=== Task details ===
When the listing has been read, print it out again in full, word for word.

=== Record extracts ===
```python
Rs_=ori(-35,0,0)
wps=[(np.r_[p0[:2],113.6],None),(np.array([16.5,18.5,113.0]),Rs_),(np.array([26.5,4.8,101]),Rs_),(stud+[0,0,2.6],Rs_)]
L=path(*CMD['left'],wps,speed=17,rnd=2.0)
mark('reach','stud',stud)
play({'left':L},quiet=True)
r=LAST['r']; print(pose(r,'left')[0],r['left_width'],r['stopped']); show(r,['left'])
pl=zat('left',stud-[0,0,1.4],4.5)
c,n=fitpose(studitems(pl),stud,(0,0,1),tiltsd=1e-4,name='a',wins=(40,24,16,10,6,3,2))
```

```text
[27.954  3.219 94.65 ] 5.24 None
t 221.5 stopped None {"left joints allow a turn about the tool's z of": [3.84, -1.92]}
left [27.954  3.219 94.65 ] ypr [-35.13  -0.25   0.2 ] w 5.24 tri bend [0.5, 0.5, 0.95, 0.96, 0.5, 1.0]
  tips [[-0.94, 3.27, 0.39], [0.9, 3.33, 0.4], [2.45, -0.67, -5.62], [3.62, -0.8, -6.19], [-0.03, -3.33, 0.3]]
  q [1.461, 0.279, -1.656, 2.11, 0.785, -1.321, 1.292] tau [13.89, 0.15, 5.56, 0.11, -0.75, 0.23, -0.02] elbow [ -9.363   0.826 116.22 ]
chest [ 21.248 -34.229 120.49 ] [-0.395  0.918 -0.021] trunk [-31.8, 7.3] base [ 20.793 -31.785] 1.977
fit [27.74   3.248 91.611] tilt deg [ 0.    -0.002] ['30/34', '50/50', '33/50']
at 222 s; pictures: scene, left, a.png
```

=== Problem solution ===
```python
Rs_=ori(-35,0,0)
wps=[(np.r_[p0[:2],113.6],None),(np.array([16.5,18.5,113.0]),Rs_),(np.array([26.5,4.8,101]),Rs_),(stud+[0,0,2.6],Rs_)]
L=path(*CMD['left'],wps,speed=17,rnd=2.0)
mark('reach','stud',stud)
play({'left':L},quiet=True)
r=LAST['r']; print(pose(r,'left')[0],r['left_width'],r['stopped']); show(r,['left'])
pl=zat('left',stud-[0,0,1.4],4.5)
c,n=fitpose(studitems(pl),stud,(0,0,1),tiltsd=1e-4,name='a',wins=(40,24,16,10,6,3,2))
```

```text
[27.954  3.219 94.65 ] 5.24 None
t 221.5 stopped None {"left joints allow a turn about the tool's z of": [3.84, -1.92]}
left [27.954  3.219 94.65 ] ypr [-35.13  -0.25   0.2 ] w 5.24 tri bend [0.5, 0.5, 0.95, 0.96, 0.5, 1.0]
  tips [[-0.94, 3.27, 0.39], [0.9, 3.33, 0.4], [2.45, -0.67, -5.62], [3.62, -0.8, -6.19], [-0.03, -3.33, 0.3]]
  q [1.461, 0.279, -1.656, 2.11, 0.785, -1.321, 1.292] tau [13.89, 0.15, 5.56, 0.11, -0.75, 0.23, -0.02] elbow [ -9.363   0.826 116.22 ]
chest [ 21.248 -34.229 120.49 ] [-0.395  0.918 -0.021] trunk [-31.8, 7.3] base [ 20.793 -31.785] 1.977
fit [27.74   3.248 91.611] tilt deg [ 0.    -0.002] ['30/34', '50/50', '33/50']
at 222 s; pictures: scene, left, a.png
```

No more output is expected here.